Here and in other sequences, Ms. Hahn uses a technique of collecting fragments — a word, a phrase — from previously in the series and then reassembling them into a new fragment. The effect is of having read something we haven’t quite read before.

It’s hard to tell what Ms. Hahn’s opinion of materiality is. She calls it “strange” that we have bodies “so / undependable except at the last moment,” but what sort of cognitive, emotional, or moral error is it to depend on other, less perishable objects, to gather them as Dr. Jackson or the hoarding father does? Is it a societal problem, Late Capitalism flooding us with our own overconsumption? Or is it no problem at all, simply a behavior observable by the scientist?

“If only I believed in talismans,” Ms. Hahn writes. The line is from a series about Mary Anning, a 19th-century (female) paleontologist. In this series, the (male) fossil hunters of her day come off as dastardly, taking credit for her discoveries. To Anning, fossils were hardly talismans; they were her livelihood, convertible into hard, cold cash; she sold them to other scientists in order to scrape by. She suspected that they were also descriptions of a geological time and cast of creatures no longer alive. Her behavior, however, was clinically hardheaded, the opposite of hoarding.

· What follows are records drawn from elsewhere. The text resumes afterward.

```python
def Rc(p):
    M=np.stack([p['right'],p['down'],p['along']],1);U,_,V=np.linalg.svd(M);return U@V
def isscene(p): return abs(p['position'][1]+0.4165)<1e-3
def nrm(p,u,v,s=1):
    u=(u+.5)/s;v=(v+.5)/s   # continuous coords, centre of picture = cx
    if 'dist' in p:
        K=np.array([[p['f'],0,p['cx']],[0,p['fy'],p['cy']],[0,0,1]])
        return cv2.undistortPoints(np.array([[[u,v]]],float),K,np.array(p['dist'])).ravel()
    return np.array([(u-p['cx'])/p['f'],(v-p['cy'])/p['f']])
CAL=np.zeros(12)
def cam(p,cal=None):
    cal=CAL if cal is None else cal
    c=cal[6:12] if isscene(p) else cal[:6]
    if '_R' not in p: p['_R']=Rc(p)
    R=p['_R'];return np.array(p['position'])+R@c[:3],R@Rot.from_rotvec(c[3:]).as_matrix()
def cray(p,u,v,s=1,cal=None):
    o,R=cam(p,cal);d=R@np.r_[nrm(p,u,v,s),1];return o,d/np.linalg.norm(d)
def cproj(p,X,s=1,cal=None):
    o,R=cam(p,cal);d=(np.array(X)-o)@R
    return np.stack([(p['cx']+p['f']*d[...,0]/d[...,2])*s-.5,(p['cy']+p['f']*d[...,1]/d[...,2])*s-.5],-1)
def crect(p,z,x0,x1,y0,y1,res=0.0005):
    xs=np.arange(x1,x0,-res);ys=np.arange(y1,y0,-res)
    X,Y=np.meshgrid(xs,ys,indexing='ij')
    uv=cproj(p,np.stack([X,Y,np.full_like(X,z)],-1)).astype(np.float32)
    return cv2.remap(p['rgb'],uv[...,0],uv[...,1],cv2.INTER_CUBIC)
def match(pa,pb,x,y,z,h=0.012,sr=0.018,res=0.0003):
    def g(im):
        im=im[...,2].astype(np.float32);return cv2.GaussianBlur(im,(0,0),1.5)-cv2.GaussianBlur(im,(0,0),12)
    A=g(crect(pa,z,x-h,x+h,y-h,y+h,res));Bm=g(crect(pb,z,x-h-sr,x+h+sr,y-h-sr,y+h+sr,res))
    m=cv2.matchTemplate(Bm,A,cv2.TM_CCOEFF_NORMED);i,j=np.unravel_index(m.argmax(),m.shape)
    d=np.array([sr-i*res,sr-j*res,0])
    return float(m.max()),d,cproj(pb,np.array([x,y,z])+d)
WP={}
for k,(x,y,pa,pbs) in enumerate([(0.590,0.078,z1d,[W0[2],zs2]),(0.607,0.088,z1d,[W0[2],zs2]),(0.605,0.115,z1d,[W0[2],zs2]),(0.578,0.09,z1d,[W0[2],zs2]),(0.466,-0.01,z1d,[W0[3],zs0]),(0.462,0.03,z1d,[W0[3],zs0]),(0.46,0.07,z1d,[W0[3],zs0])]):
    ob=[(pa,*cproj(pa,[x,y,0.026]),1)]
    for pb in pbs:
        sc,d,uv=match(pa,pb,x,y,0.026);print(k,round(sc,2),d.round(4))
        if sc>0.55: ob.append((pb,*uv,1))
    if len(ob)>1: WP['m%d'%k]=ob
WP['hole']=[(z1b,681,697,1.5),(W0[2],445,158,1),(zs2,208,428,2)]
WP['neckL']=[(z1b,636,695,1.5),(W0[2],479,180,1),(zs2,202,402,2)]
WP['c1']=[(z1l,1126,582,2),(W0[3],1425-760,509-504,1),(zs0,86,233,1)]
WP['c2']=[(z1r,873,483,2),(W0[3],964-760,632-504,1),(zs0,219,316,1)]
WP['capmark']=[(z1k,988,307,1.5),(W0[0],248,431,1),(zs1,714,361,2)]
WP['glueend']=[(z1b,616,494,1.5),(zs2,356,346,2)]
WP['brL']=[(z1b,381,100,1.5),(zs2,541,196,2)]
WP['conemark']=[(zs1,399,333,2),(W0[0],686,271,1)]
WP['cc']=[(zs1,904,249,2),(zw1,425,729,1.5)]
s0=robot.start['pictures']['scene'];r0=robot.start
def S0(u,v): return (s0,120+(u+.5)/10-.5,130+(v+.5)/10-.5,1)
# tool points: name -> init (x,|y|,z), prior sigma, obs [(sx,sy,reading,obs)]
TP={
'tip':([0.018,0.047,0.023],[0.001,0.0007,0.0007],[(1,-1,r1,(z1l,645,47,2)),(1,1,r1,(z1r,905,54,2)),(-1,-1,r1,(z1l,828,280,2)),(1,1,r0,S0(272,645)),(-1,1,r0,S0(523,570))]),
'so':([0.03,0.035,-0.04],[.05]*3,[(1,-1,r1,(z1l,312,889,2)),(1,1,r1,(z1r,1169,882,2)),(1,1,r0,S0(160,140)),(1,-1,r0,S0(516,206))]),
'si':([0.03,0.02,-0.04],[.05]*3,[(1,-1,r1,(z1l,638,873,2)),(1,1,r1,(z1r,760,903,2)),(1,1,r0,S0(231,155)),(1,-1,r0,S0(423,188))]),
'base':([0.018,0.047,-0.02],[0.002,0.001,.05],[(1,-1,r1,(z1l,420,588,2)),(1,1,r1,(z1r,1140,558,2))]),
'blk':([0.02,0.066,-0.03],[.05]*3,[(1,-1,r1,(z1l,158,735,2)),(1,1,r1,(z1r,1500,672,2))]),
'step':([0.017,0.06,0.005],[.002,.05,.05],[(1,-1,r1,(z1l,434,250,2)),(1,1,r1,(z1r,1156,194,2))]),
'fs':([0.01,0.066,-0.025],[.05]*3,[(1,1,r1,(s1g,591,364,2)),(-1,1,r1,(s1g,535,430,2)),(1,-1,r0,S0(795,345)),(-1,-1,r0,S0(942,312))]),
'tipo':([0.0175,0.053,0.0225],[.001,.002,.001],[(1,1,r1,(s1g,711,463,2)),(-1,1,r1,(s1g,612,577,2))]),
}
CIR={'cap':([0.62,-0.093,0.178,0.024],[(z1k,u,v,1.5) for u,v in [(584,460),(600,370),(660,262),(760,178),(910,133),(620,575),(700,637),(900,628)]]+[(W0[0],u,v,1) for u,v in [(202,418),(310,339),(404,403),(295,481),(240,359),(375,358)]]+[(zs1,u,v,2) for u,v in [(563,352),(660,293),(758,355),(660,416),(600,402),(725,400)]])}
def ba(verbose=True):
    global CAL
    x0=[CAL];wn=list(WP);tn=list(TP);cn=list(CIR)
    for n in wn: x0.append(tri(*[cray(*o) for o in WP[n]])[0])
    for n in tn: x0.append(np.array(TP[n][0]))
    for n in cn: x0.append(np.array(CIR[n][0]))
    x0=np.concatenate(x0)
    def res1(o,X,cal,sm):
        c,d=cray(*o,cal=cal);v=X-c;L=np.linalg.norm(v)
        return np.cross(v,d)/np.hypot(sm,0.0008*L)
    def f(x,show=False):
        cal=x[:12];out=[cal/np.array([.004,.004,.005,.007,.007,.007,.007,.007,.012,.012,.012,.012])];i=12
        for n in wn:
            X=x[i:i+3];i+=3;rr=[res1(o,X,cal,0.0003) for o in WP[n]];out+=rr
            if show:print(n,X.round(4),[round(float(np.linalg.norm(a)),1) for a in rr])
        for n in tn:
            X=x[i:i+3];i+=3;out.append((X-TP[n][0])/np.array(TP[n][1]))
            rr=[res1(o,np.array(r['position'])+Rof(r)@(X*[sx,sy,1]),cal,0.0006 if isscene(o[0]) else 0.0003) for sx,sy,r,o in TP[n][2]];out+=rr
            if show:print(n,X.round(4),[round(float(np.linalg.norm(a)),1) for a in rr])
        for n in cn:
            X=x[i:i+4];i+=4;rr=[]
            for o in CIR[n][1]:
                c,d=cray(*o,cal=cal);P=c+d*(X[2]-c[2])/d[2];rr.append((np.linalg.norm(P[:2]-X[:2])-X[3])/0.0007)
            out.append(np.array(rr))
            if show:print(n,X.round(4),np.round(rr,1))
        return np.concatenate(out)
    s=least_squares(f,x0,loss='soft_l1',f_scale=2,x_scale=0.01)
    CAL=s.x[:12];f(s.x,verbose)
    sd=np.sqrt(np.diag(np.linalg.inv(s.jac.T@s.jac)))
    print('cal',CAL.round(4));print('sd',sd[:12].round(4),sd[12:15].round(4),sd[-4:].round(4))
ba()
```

Two hundred years later, we’re all acquainted with the “scientific” view of objects: that our possessions, while they describe us, don’t have magical powers. Yet brands like Nike know all too well how susceptible we are to believing one shoe is better than another because of its talismanic swoosh.

Perhaps speaking for this tendency toward magical thinking, “Foreign Bodies” is peppered with five short poems titled “charms.” Each of these uses a creature as metaphor to dispense a vaguely threatening bit of advice about a common virtue. For example, “charms ii” takes on “sympathy” this way:

 

When you spy a horseshoe crab

Flipped over on the shore

Right it gently in the tide

And with your kin — a true rapport

 

Other virtues — mindfulness, trustfulness, empathy — get similarly epigrammatic treatments, all in this instructive-but-not voice. We could follow the directions in the first three lines, but what about that fourth? How do we adapt the scientifically prescribed course of action for a horseshoe crab in distress to the messy, emotional, subjective, personal stuff of kin?

“Pay attention to attention,” Ms. Hahn writes. That’s probably the best we can do.


Julie Sheehan, the author of “Bar Book: Poems and Otherwise,” is the director of the B.F.A. program in creative writing at Stony Brook University. She lives in East Quogue.

Kimiko Hahn teaches at Queens College and lives part time in Mattituck.